Lately North Carolina has been making headlines due to the massive swarms of mosquitoes that invaded the area after the wake of Hurricane Florence, that not only left the area devastated by wind damage and flooding, but a host of mosquitoes that made life miserable for the residents trying to recover from the storm. The standing waters after the hurricane provided mosquitoes with perfect breeding and hatching grounds that allowed them to multiply in record numbers leaving professional mosquito control services scrambling to fend off the invasion.
Normally mosquitoes lay eggs during dry weather and hatch them during rainy seasons, and experts report that even though the eggs can be dormant for whole a year, they can hatch in a matter of days during floods which is what happened after Hurricane Florence, and what may still be in store for North Carolina residents when the 2019 mosquito season begins.
Types of Mosquitoes in North Carolina
Although there are about 61 species of mosquitoes in North Carolina, listed below are 3 of the most prevalent and dangerous mosquito species that are problematic to the area:
Asian Tiger Mosquitoes (ATM)
These are state-wide mosquitoes and are also known are Aedes albopictus. They originated from tropical and subtropical regions of Southeast Asia in 1966. These mosquitoes are large in size and have black and white stripes on their bodies and legs. An adult ATM doesn’t fly far from its breeding place. Although they feed during the day, they will also continue to hunt human blood from dusk to dawn. Male ATMs like feeding on nectar while females feed on human blood which they use to develop eggs. They lay eggs in moist places and in containers that hold water. Males are about 20% smaller than their female counterparts.
Asian tiger mosquitoes have varying habitats. They can survive in different conditions provided they have access to water. Unlike other mosquito species, ATMs move fast and are very aggressive when it comes to feeding. The worst is that they cause deadly diseases like dengue and yellow fever. They can bite even during the day in forested areas. Their bites aren’t always painful but can be noticed quickly unlike other mosquito bites. These mosquitoes can bite more than once if they get the chance to do so.

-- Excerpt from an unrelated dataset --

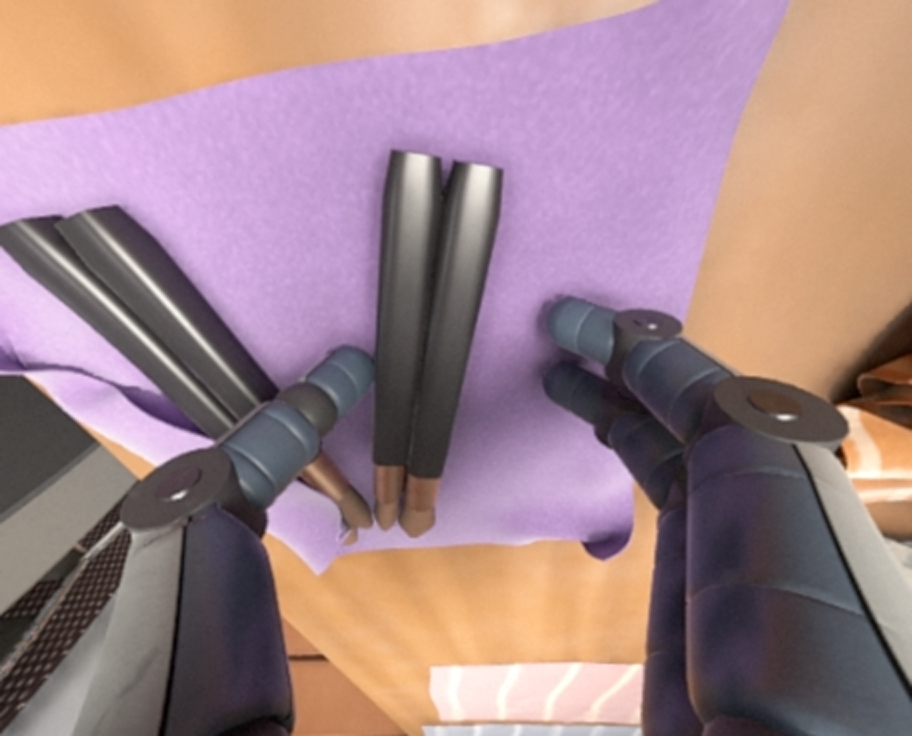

The unique thing about Asian tiger mosquitoes is that they can strive to outcompete and eradicate other species in their habitats. They also prefer resting in the vicinity of human dwellings thus taking advantage over other mosquito species.
Northern House Mosquitoes
Culex pipiens, also known as Northern House mosquitoes are medium-sized mosquitoes that can grow up to 1/4 inch long. They are light brown in color and have pale bands around their tummies. These mosquitoes can remain active all year round, unlike other species. According to the research done by the National Environmental Health Association, northern house mosquitoes can cause western equine encephalitis, St. Louis encephalitis, dog heartworms, and West Nile Virus. These mosquitoes originated from Africa and have spread to most parts of the world. They are very common in the north and eastern sides of USA.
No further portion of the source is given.